Bangkitlah mahasiswa Islam Indonesia, mari bangun peradaban di Bangsa ini. Tentu Indonesia jauh akan terlihat lebih bermartabat di pandangan Negara lain ketika warganegara Indonesia secara umum mahasiswa Islama Indonesia secara khusus, dalam realita sehari-harai terus-menerus untuk belajar dan berusaha membenarkan apa yang benar, besikap adil, jujur, dan bertanggung jawab atas amanah yang diberikanya. Mahasiswa sebagai regenerasi Bangsa ini terus menerus untuk belajar menjadi moderat, memeperjuangkan keadilan, dengan jujur dan amanah. Jika ingin Bangsa ini akan menjadi perdaban yang berkilau melebihi mas. 
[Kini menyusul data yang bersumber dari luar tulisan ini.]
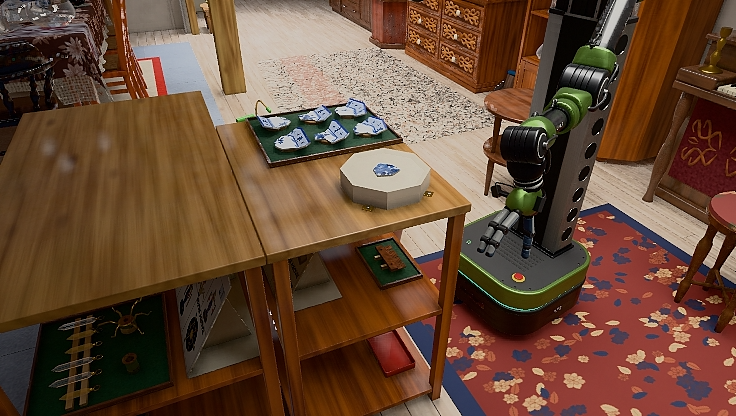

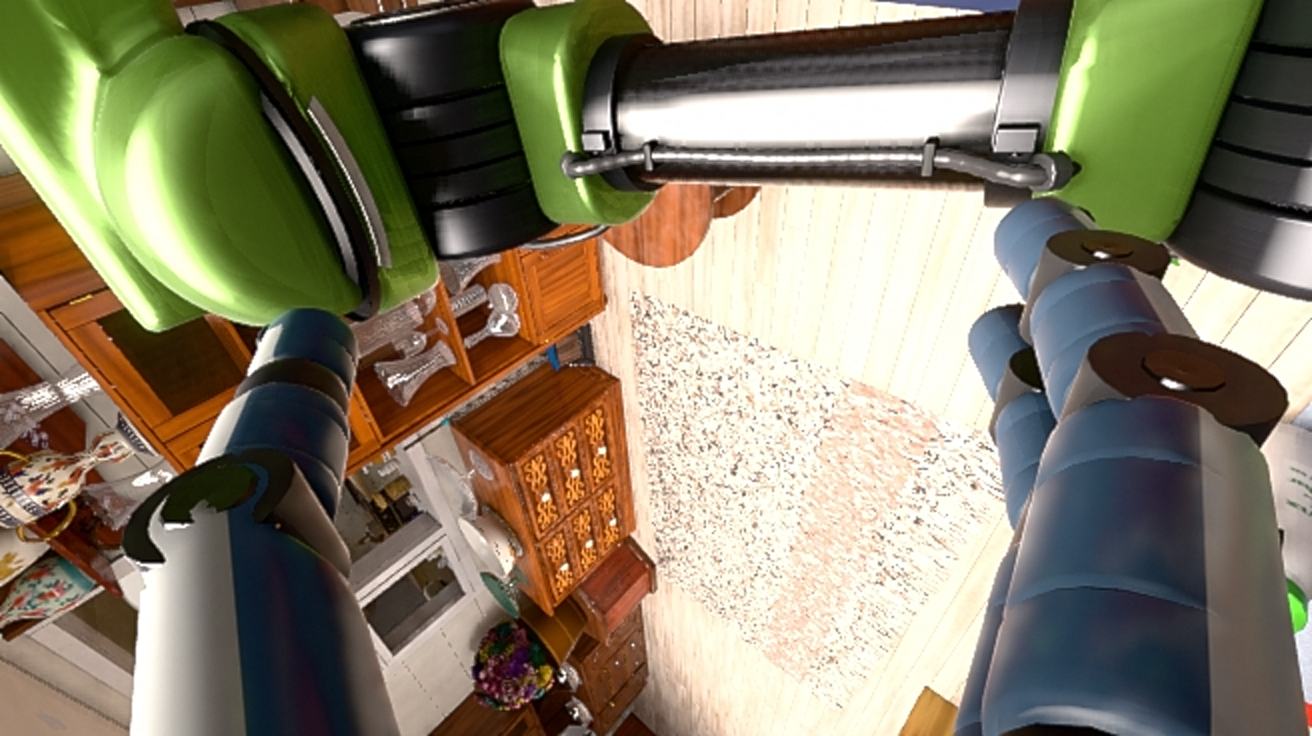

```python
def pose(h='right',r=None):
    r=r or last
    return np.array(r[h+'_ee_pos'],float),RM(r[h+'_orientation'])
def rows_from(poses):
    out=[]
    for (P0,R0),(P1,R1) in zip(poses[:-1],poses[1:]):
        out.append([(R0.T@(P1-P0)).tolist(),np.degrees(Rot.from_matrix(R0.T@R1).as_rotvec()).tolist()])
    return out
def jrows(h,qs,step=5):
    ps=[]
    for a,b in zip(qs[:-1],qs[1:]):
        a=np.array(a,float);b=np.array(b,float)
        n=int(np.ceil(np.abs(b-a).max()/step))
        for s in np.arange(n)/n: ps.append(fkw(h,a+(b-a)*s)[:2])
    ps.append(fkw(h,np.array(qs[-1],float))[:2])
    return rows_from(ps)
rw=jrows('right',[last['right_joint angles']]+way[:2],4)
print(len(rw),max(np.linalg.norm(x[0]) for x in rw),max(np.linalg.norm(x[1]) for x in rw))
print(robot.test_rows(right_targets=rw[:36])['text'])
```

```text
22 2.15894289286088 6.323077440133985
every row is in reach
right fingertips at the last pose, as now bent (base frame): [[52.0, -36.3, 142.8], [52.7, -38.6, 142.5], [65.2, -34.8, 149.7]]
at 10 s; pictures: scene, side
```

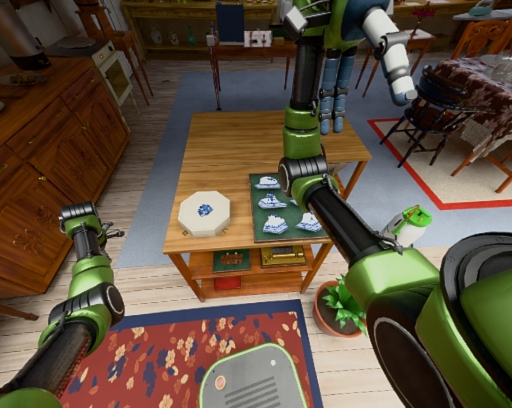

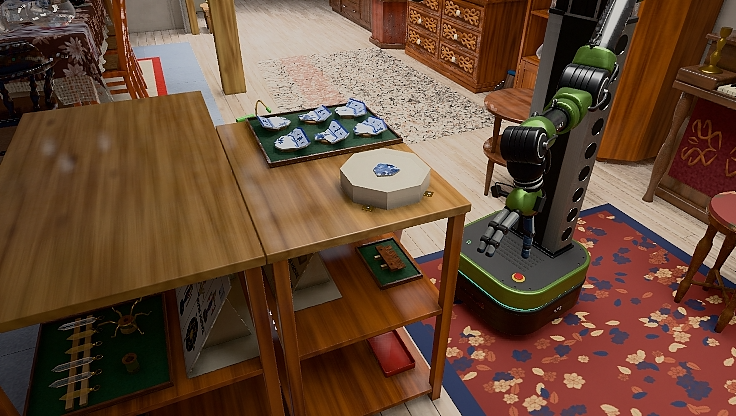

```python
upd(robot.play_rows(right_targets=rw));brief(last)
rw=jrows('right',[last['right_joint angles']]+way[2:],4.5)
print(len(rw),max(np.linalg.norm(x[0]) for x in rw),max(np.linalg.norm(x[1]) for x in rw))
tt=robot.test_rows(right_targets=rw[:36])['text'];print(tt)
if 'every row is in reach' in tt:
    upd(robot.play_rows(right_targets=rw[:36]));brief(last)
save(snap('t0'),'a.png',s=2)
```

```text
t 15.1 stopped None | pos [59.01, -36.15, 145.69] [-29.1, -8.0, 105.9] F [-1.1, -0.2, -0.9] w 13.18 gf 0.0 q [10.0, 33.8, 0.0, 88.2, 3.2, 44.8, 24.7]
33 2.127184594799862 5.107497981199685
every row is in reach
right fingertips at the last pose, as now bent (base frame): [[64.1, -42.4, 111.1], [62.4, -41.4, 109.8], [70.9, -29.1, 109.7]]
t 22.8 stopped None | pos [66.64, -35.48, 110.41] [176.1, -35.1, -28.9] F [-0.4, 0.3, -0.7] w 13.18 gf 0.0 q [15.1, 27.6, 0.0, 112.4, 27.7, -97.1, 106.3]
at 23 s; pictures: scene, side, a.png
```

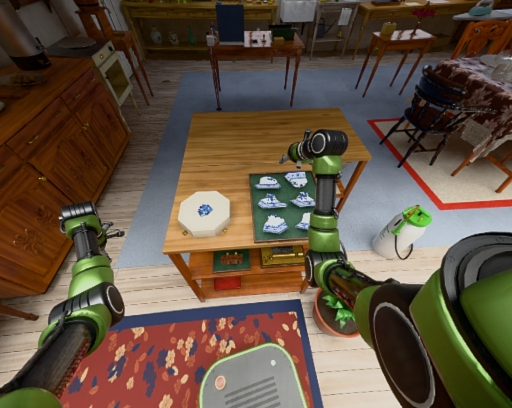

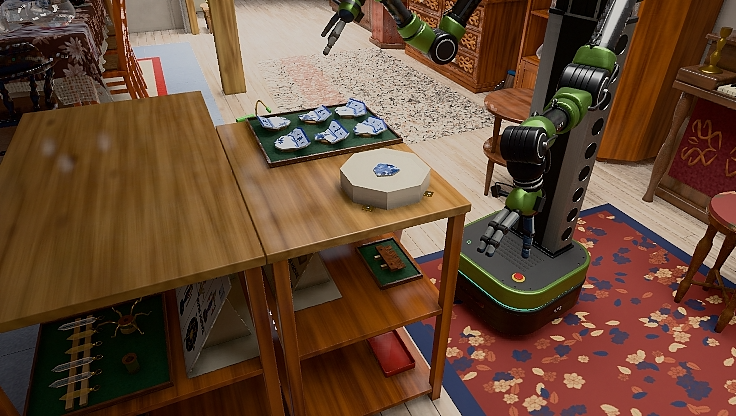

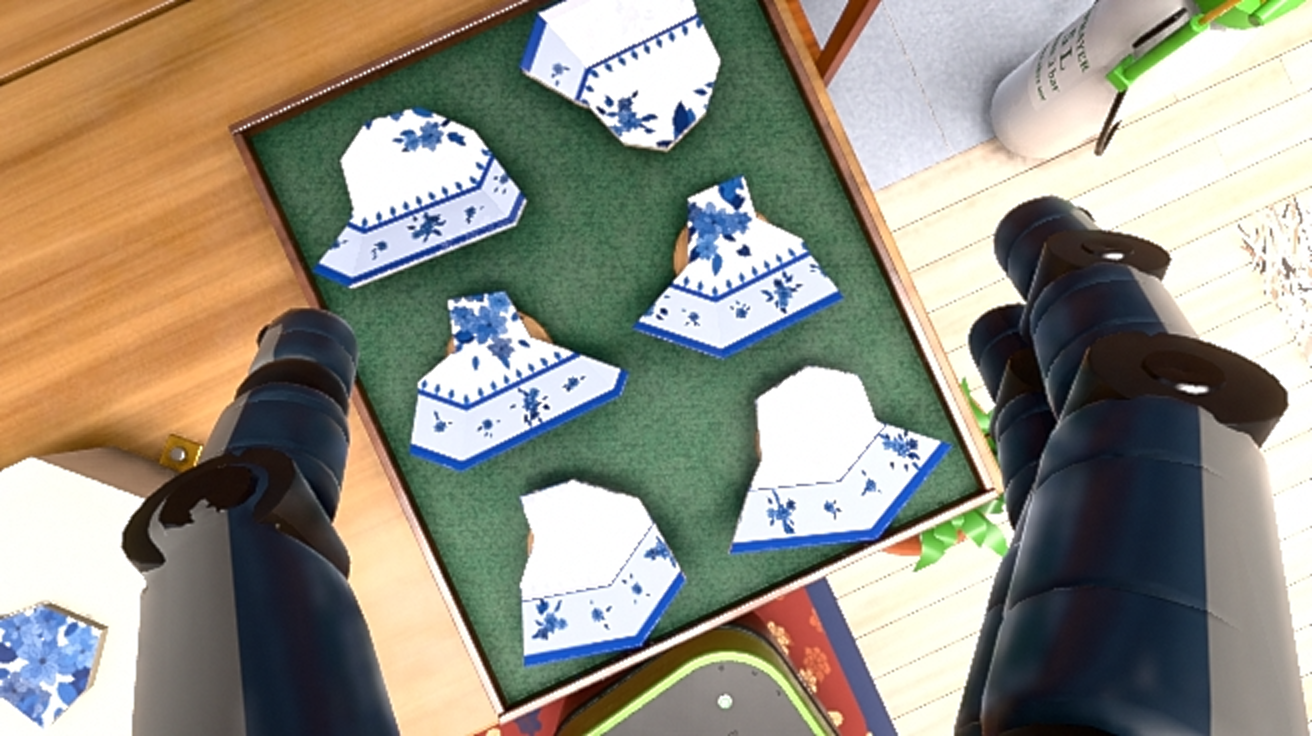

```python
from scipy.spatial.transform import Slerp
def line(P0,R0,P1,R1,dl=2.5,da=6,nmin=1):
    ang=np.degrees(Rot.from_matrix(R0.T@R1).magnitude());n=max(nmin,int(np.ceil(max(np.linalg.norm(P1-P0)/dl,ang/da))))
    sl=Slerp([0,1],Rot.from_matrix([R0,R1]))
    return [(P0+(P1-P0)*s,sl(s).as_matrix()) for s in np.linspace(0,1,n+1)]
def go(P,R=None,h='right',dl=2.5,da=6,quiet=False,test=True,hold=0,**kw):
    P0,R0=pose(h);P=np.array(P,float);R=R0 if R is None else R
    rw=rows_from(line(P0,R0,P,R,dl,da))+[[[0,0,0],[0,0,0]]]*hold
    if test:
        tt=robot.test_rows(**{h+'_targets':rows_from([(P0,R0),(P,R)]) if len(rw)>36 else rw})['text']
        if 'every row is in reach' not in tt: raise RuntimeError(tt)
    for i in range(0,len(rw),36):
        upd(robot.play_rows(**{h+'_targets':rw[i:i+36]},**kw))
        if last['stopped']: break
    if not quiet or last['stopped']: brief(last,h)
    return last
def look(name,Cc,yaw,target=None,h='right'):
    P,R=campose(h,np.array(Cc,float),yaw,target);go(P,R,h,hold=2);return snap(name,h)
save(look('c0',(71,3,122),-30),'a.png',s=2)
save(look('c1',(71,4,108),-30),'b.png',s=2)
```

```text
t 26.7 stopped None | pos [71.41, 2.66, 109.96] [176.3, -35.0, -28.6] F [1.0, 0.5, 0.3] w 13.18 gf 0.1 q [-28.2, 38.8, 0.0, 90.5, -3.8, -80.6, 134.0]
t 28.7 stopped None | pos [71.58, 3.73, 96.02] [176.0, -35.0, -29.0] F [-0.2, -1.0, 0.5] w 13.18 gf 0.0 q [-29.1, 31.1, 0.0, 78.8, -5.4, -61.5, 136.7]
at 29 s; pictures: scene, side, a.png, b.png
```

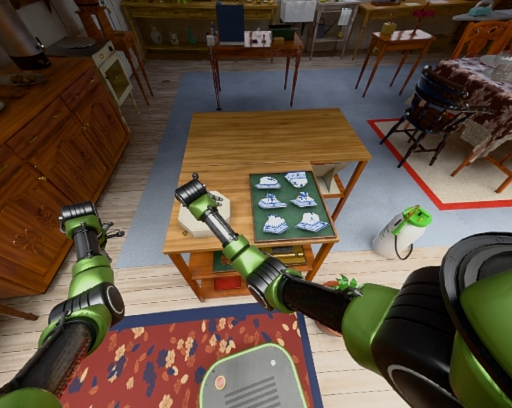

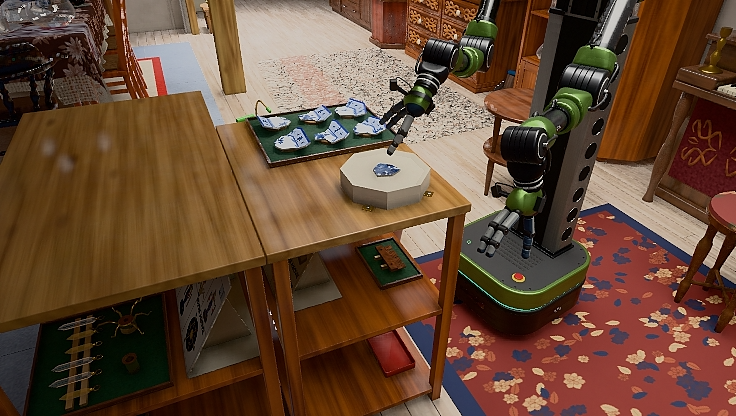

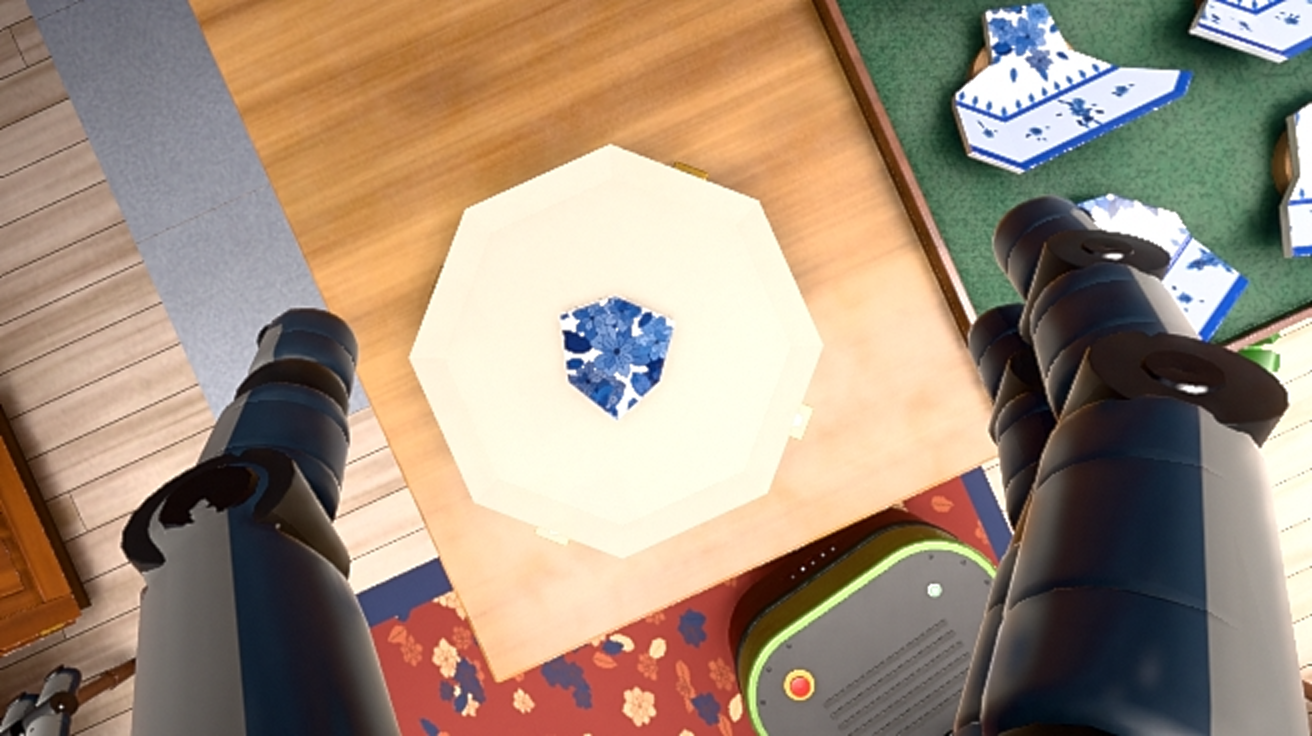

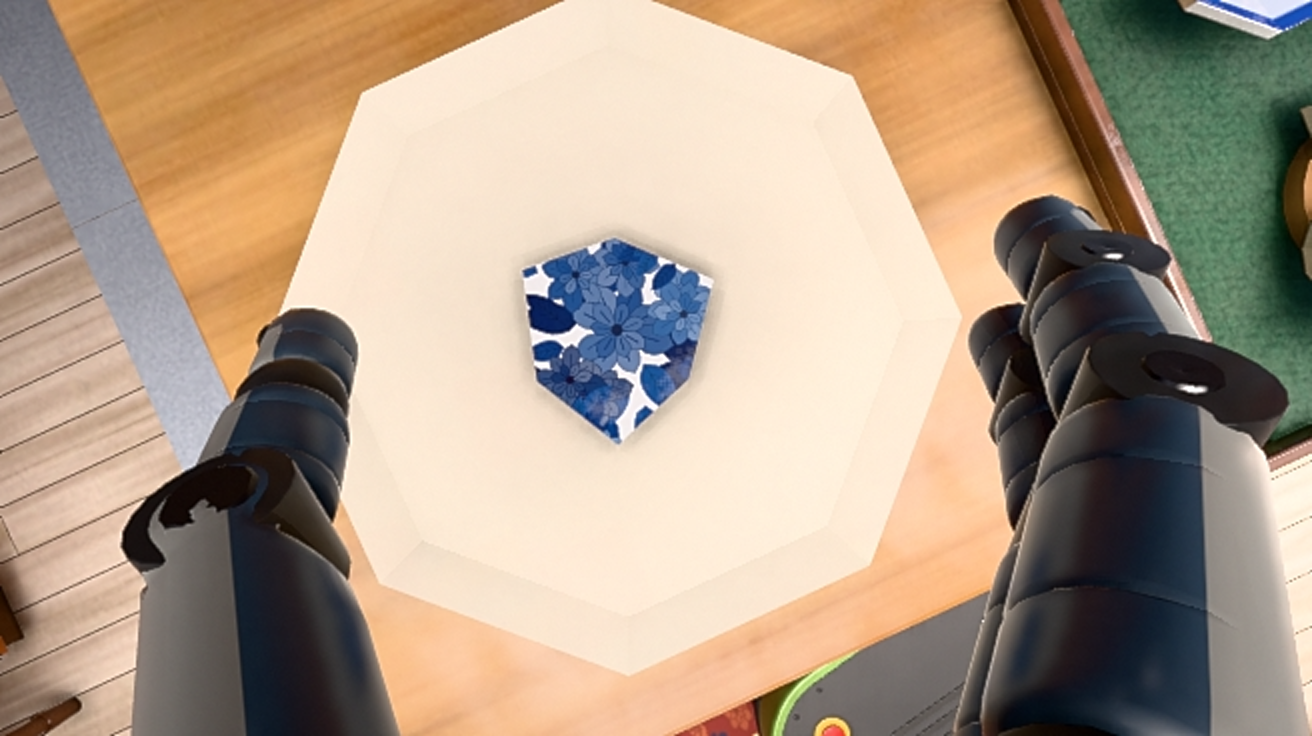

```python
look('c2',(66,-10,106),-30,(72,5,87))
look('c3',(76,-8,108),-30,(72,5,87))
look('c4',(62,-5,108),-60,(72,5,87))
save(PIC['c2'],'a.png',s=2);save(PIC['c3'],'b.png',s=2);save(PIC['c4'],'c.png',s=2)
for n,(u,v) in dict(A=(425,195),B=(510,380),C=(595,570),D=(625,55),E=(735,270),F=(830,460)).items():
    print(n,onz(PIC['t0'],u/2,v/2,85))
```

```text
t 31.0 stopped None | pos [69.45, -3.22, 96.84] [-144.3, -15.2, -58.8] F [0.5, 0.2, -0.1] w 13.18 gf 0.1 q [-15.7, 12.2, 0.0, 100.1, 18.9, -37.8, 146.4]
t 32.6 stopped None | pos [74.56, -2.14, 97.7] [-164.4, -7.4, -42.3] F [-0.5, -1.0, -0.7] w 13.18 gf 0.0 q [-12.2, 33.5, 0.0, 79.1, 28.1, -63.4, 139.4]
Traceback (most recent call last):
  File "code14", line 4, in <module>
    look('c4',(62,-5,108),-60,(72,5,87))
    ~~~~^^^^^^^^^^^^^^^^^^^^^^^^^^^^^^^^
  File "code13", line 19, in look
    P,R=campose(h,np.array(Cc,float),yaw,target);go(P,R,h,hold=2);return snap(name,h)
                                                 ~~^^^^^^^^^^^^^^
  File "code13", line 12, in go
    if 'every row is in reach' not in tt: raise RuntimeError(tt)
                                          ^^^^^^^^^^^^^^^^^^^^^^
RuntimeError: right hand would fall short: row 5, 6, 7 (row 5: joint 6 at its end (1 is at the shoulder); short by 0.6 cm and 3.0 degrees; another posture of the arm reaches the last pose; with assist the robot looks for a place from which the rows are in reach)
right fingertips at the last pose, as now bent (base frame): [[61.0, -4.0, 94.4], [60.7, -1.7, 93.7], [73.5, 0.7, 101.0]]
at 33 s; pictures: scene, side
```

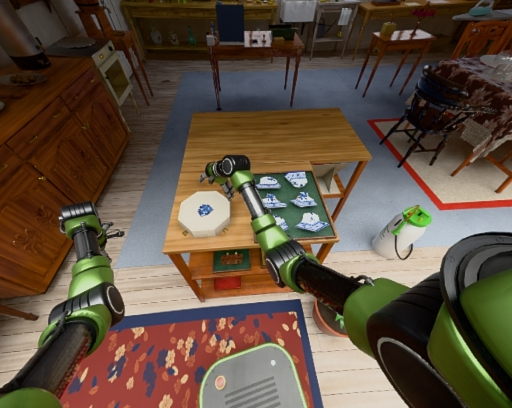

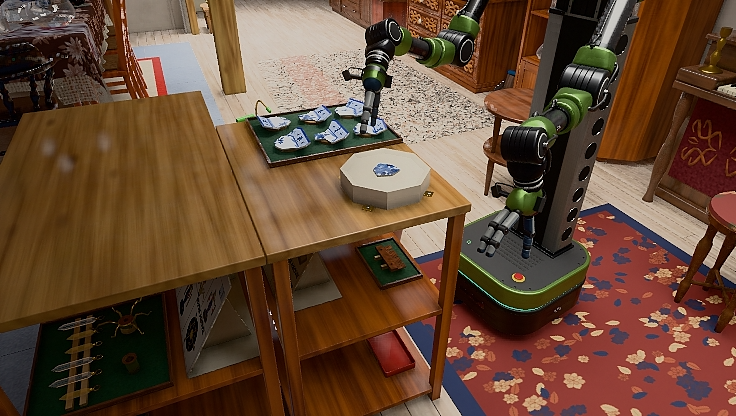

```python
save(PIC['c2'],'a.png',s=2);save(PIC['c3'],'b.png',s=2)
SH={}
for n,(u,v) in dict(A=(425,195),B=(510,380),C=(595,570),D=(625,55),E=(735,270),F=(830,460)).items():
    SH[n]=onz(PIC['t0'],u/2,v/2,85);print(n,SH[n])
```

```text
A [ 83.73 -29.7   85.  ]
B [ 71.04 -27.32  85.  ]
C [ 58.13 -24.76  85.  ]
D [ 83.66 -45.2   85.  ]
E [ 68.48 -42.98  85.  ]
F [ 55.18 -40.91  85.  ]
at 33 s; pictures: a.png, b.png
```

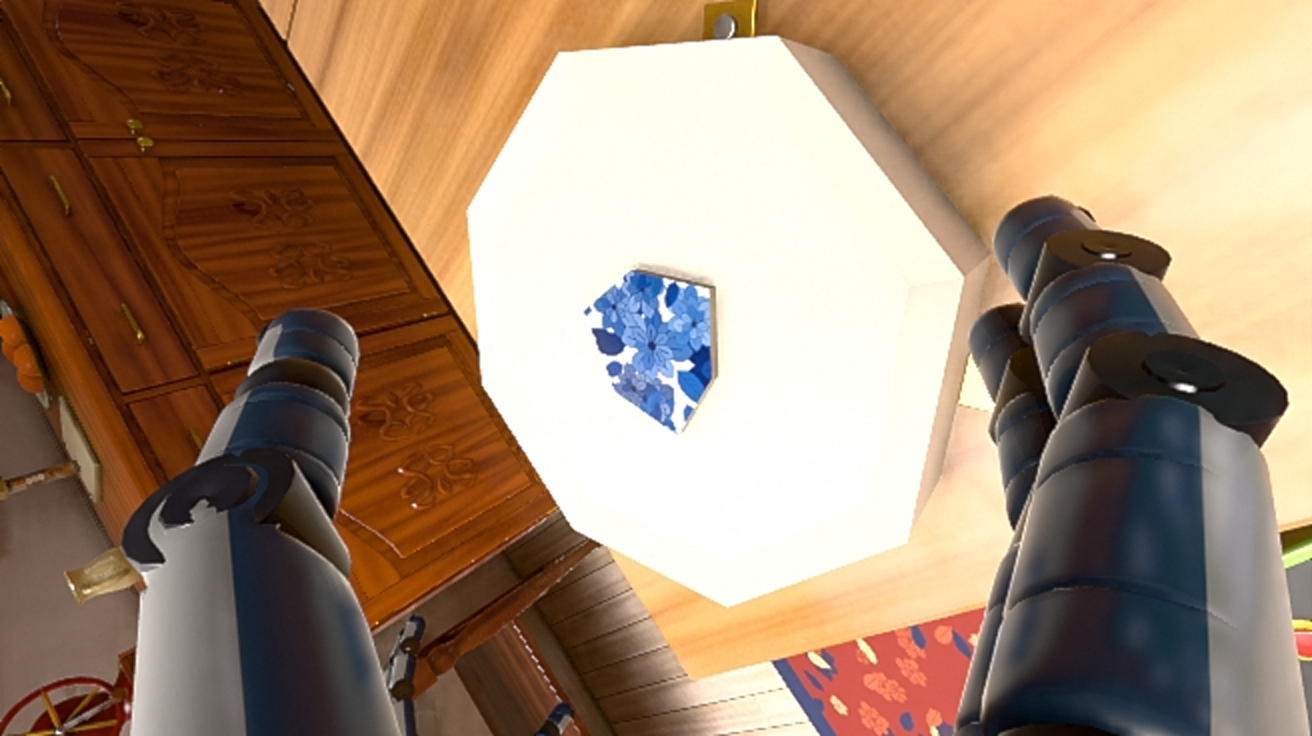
Yang akan menjadikan negara lain silau. Bukan lagi warga Negara Nangsa ini yang silau terhadap kemajaun di negara lain. Ketika mahasiswa sebagai regenerasi bangsa ini bisa adil, jujur amanah dan moderat, kedepanya ketika diberikan tanggung jawa oleh warga Negara Bangasa ini mereka mampu menahkodai Banagsa ini sesuai dengan harapan dan cita-cita Bangsa ini.

Cita-cita yang tertuang dalan Pancasila dan UUD 1945. Sebagai mahasiswa diharapkan sebagai solutif atas problematika yang terjadi di Bangsa ini. Yang mana kita mampu menggunakan nalar keritis yang membangun.  Jika hari ini di hadapan kita semua sebagai mahasiswa, banyak terlihat hiruk piuknya bangsa ini, menjadi tugas bersama untuk membenahinya. 

Tentu usaha sekecil apapun yang dilakukan pemuda (mahasiswa) untuk Bangsa, akan sangat bermanfaat. Seberat apapun jua masalah yang dihadapi bangsa ini jika diberikan solusi bersama, akan usai juga. Mahasiswa, pemerintah birokrasi dan seluruh elemen harus tetap berintegrasi dalam membangun Bangsa ini. Tentu sekali yang dikedepankan adalah kepentingan (kemaslahatan) bersama, bukan kepentingan pribadi. Jayalah Bangsaku, jika pemudanya sadar. Sadar dengan realita Bangsanya. Wallahua'lam.